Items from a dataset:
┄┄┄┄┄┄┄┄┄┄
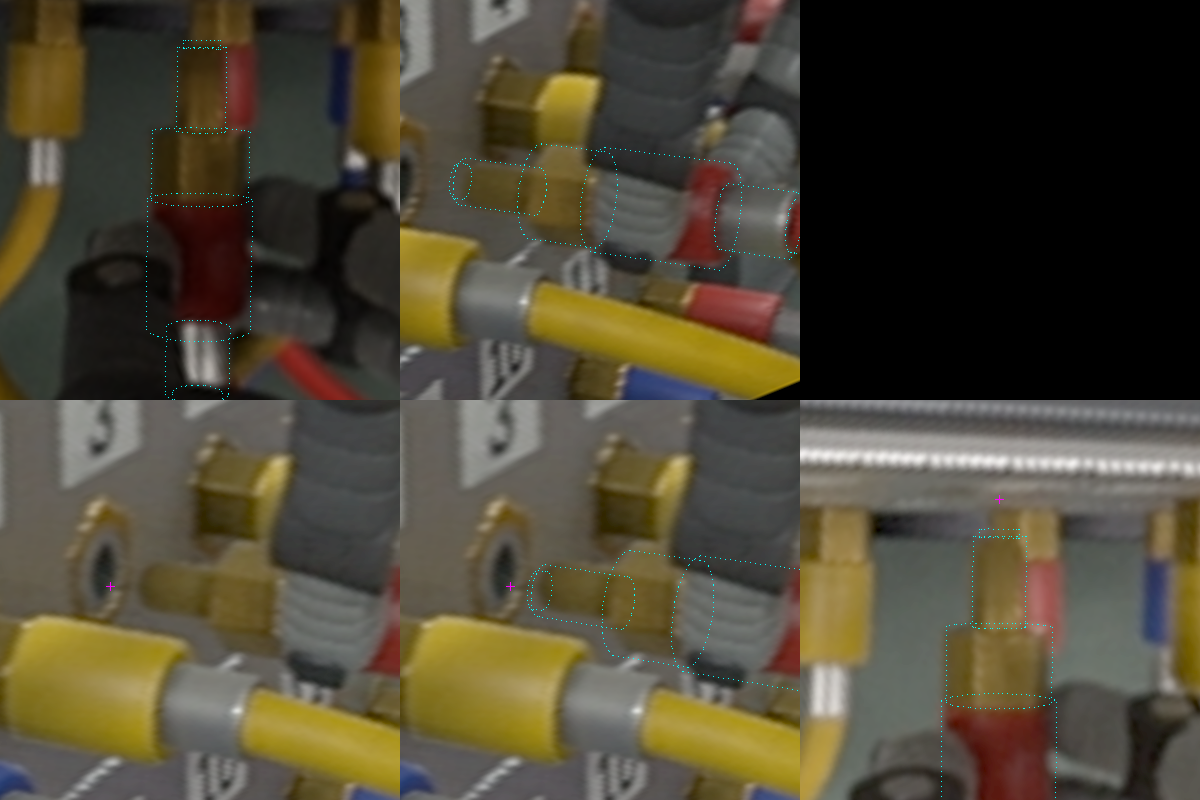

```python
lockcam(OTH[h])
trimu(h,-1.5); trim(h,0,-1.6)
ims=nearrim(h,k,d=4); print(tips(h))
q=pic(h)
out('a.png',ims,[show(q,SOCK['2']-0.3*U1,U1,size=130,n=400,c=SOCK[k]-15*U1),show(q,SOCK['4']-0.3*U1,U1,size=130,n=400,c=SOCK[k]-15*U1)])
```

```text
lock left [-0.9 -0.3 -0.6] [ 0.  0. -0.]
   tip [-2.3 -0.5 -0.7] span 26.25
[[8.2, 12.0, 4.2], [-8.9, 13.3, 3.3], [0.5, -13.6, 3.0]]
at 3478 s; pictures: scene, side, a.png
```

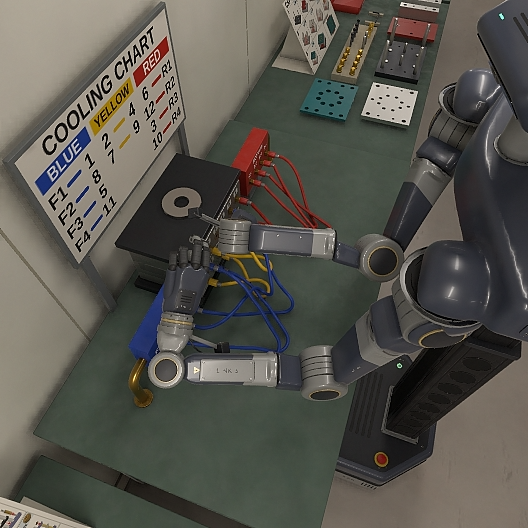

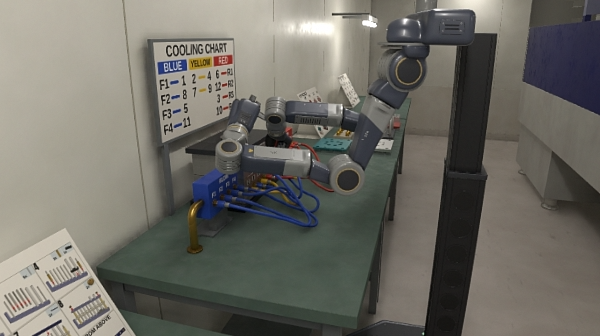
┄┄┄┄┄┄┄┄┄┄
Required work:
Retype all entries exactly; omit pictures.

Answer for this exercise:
```python
lockcam(OTH[h])
trimu(h,-1.5); trim(h,0,-1.6)
ims=nearrim(h,k,d=4); print(tips(h))
q=pic(h)
out('a.png',ims,[show(q,SOCK['2']-0.3*U1,U1,size=130,n=400,c=SOCK[k]-15*U1),show(q,SOCK['4']-0.3*U1,U1,size=130,n=400,c=SOCK[k]-15*U1)])
```

```text
lock left [-0.9 -0.3 -0.6] [ 0.  0. -0.]
   tip [-2.3 -0.5 -0.7] span 26.25
[[8.2, 12.0, 4.2], [-8.9, 13.3, 3.3], [0.5, -13.6, 3.0]]
at 3478 s; pictures: scene, side, a.png
```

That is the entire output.